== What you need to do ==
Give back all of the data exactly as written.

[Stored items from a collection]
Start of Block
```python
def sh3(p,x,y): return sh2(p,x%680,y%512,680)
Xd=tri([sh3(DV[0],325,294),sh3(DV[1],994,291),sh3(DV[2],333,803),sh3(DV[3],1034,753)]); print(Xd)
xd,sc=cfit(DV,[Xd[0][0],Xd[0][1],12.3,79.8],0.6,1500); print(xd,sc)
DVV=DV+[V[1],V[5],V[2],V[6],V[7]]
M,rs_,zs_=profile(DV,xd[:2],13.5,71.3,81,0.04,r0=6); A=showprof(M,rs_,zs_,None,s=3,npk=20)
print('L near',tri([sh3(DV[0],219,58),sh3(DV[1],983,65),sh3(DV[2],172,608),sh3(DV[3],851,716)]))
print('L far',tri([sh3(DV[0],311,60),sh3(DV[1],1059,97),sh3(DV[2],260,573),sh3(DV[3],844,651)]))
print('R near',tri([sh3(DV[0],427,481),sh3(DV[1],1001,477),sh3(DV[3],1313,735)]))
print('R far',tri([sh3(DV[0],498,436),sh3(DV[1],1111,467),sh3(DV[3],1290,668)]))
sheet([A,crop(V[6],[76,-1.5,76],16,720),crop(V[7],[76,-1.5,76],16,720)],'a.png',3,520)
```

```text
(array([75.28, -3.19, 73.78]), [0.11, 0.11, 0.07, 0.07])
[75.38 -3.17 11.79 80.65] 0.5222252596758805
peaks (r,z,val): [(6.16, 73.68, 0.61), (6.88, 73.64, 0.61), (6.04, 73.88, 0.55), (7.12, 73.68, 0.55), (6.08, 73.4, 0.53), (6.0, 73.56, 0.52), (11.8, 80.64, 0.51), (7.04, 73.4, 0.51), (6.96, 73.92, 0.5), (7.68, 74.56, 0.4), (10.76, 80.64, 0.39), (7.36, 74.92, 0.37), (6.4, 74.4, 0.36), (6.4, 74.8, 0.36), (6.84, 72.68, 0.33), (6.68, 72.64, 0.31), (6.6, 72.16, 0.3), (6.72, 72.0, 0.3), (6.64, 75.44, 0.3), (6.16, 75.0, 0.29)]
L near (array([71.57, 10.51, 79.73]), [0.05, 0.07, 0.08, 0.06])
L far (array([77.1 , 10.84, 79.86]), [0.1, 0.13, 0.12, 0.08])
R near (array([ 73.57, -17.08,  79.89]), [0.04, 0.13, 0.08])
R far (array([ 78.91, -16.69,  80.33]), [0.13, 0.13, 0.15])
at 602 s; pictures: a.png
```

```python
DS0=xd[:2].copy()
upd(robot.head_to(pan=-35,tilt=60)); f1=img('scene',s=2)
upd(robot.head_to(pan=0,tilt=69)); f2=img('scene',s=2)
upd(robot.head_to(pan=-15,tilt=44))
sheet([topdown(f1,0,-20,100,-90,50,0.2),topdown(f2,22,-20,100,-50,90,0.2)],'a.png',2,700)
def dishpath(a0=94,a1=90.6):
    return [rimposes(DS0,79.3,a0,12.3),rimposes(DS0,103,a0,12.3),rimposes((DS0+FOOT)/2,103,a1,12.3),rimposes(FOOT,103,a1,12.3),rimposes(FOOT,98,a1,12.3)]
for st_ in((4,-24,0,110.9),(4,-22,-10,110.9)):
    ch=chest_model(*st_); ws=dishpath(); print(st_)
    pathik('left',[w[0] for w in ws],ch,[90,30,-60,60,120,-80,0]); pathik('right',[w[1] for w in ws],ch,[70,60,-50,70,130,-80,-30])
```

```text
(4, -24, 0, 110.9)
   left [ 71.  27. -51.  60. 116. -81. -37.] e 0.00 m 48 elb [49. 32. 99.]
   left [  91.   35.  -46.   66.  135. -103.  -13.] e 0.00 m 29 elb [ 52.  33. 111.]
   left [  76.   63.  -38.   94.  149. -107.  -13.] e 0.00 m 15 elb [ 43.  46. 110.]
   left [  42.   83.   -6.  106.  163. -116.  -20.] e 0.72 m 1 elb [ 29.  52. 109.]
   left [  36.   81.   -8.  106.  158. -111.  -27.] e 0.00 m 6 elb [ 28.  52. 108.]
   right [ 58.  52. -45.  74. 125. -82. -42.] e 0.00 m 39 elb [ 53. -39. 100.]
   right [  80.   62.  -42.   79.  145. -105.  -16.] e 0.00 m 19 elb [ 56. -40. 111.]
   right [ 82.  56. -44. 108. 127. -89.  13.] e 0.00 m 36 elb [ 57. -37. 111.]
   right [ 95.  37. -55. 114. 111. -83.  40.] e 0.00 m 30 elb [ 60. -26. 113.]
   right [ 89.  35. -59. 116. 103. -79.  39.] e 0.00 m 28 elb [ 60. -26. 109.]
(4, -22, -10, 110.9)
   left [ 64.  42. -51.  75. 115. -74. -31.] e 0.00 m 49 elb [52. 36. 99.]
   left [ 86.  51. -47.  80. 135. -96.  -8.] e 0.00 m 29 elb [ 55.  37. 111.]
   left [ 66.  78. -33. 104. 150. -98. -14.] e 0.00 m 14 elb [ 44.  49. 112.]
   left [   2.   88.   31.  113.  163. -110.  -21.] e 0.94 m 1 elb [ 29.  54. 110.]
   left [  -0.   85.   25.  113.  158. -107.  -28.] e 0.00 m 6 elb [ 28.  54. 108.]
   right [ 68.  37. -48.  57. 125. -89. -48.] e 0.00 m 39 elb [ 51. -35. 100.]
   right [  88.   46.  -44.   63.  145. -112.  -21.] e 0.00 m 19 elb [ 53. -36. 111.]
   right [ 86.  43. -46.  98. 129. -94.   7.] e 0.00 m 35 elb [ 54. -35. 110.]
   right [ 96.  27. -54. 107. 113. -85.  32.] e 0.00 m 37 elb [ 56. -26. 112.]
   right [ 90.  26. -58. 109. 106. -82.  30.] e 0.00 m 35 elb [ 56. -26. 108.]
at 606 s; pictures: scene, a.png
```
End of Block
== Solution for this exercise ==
```python
def sh3(p,x,y): return sh2(p,x%680,y%512,680)
Xd=tri([sh3(DV[0],325,294),sh3(DV[1],994,291),sh3(DV[2],333,803),sh3(DV[3],1034,753)]); print(Xd)
xd,sc=cfit(DV,[Xd[0][0],Xd[0][1],12.3,79.8],0.6,1500); print(xd,sc)
DVV=DV+[V[1],V[5],V[2],V[6],V[7]]
M,rs_,zs_=profile(DV,xd[:2],13.5,71.3,81,0.04,r0=6); A=showprof(M,rs_,zs_,None,s=3,npk=20)
print('L near',tri([sh3(DV[0],219,58),sh3(DV[1],983,65),sh3(DV[2],172,608),sh3(DV[3],851,716)]))
print('L far',tri([sh3(DV[0],311,60),sh3(DV[1],1059,97),sh3(DV[2],260,573),sh3(DV[3],844,651)]))
print('R near',tri([sh3(DV[0],427,481),sh3(DV[1],1001,477),sh3(DV[3],1313,735)]))
print('R far',tri([sh3(DV[0],498,436),sh3(DV[1],1111,467),sh3(DV[3],1290,668)]))
sheet([A,crop(V[6],[76,-1.5,76],16,720),crop(V[7],[76,-1.5,76],16,720)],'a.png',3,520)
```

```text
(array([75.28, -3.19, 73.78]), [0.11, 0.11, 0.07, 0.07])
[75.38 -3.17 11.79 80.65] 0.5222252596758805
peaks (r,z,val): [(6.16, 73.68, 0.61), (6.88, 73.64, 0.61), (6.04, 73.88, 0.55), (7.12, 73.68, 0.55), (6.08, 73.4, 0.53), (6.0, 73.56, 0.52), (11.8, 80.64, 0.51), (7.04, 73.4, 0.51), (6.96, 73.92, 0.5), (7.68, 74.56, 0.4), (10.76, 80.64, 0.39), (7.36, 74.92, 0.37), (6.4, 74.4, 0.36), (6.4, 74.8, 0.36), (6.84, 72.68, 0.33), (6.68, 72.64, 0.31), (6.6, 72.16, 0.3), (6.72, 72.0, 0.3), (6.64, 75.44, 0.3), (6.16, 75.0, 0.29)]
L near (array([71.57, 10.51, 79.73]), [0.05, 0.07, 0.08, 0.06])
L far (array([77.1 , 10.84, 79.86]), [0.1, 0.13, 0.12, 0.08])
R near (array([ 73.57, -17.08,  79.89]), [0.04, 0.13, 0.08])
R far (array([ 78.91, -16.69,  80.33]), [0.13, 0.13, 0.15])
at 602 s; pictures: a.png
```

```python
DS0=xd[:2].copy()
upd(robot.head_to(pan=-35,tilt=60)); f1=img('scene',s=2)
upd(robot.head_to(pan=0,tilt=69)); f2=img('scene',s=2)
upd(robot.head_to(pan=-15,tilt=44))
sheet([topdown(f1,0,-20,100,-90,50,0.2),topdown(f2,22,-20,100,-50,90,0.2)],'a.png',2,700)
def dishpath(a0=94,a1=90.6):
    return [rimposes(DS0,79.3,a0,12.3),rimposes(DS0,103,a0,12.3),rimposes((DS0+FOOT)/2,103,a1,12.3),rimposes(FOOT,103,a1,12.3),rimposes(FOOT,98,a1,12.3)]
for st_ in((4,-24,0,110.9),(4,-22,-10,110.9)):
    ch=chest_model(*st_); ws=dishpath(); print(st_)
    pathik('left',[w[0] for w in ws],ch,[90,30,-60,60,120,-80,0]); pathik('right',[w[1] for w in ws],ch,[70,60,-50,70,130,-80,-30])
```

```text
(4, -24, 0, 110.9)
   left [ 71.  27. -51.  60. 116. -81. -37.] e 0.00 m 48 elb [49. 32. 99.]
   left [  91.   35.  -46.   66.  135. -103.  -13.] e 0.00 m 29 elb [ 52.  33. 111.]
   left [  76.   63.  -38.   94.  149. -107.  -13.] e 0.00 m 15 elb [ 43.  46. 110.]
   left [  42.   83.   -6.  106.  163. -116.  -20.] e 0.72 m 1 elb [ 29.  52. 109.]
   left [  36.   81.   -8.  106.  158. -111.  -27.] e 0.00 m 6 elb [ 28.  52. 108.]
   right [ 58.  52. -45.  74. 125. -82. -42.] e 0.00 m 39 elb [ 53. -39. 100.]
   right [  80.   62.  -42.   79.  145. -105.  -16.] e 0.00 m 19 elb [ 56. -40. 111.]
   right [ 82.  56. -44. 108. 127. -89.  13.] e 0.00 m 36 elb [ 57. -37. 111.]
   right [ 95.  37. -55. 114. 111. -83.  40.] e 0.00 m 30 elb [ 60. -26. 113.]
   right [ 89.  35. -59. 116. 103. -79.  39.] e 0.00 m 28 elb [ 60. -26. 109.]
(4, -22, -10, 110.9)
   left [ 64.  42. -51.  75. 115. -74. -31.] e 0.00 m 49 elb [52. 36. 99.]
   left [ 86.  51. -47.  80. 135. -96.  -8.] e 0.00 m 29 elb [ 55.  37. 111.]
   left [ 66.  78. -33. 104. 150. -98. -14.] e 0.00 m 14 elb [ 44.  49. 112.]
   left [   2.   88.   31.  113.  163. -110.  -21.] e 0.94 m 1 elb [ 29.  54. 110.]
   left [  -0.   85.   25.  113.  158. -107.  -28.] e 0.00 m 6 elb [ 28.  54. 108.]
   right [ 68.  37. -48.  57. 125. -89. -48.] e 0.00 m 39 elb [ 51. -35. 100.]
   right [  88.   46.  -44.   63.  145. -112.  -21.] e 0.00 m 19 elb [ 53. -36. 111.]
   right [ 86.  43. -46.  98. 129. -94.   7.] e 0.00 m 35 elb [ 54. -35. 110.]
   right [ 96.  27. -54. 107. 113. -85.  32.] e 0.00 m 37 elb [ 56. -26. 112.]
   right [ 90.  26. -58. 109. 106. -82.  30.] e 0.00 m 35 elb [ 56. -26. 108.]
at 606 s; pictures: scene, a.png
```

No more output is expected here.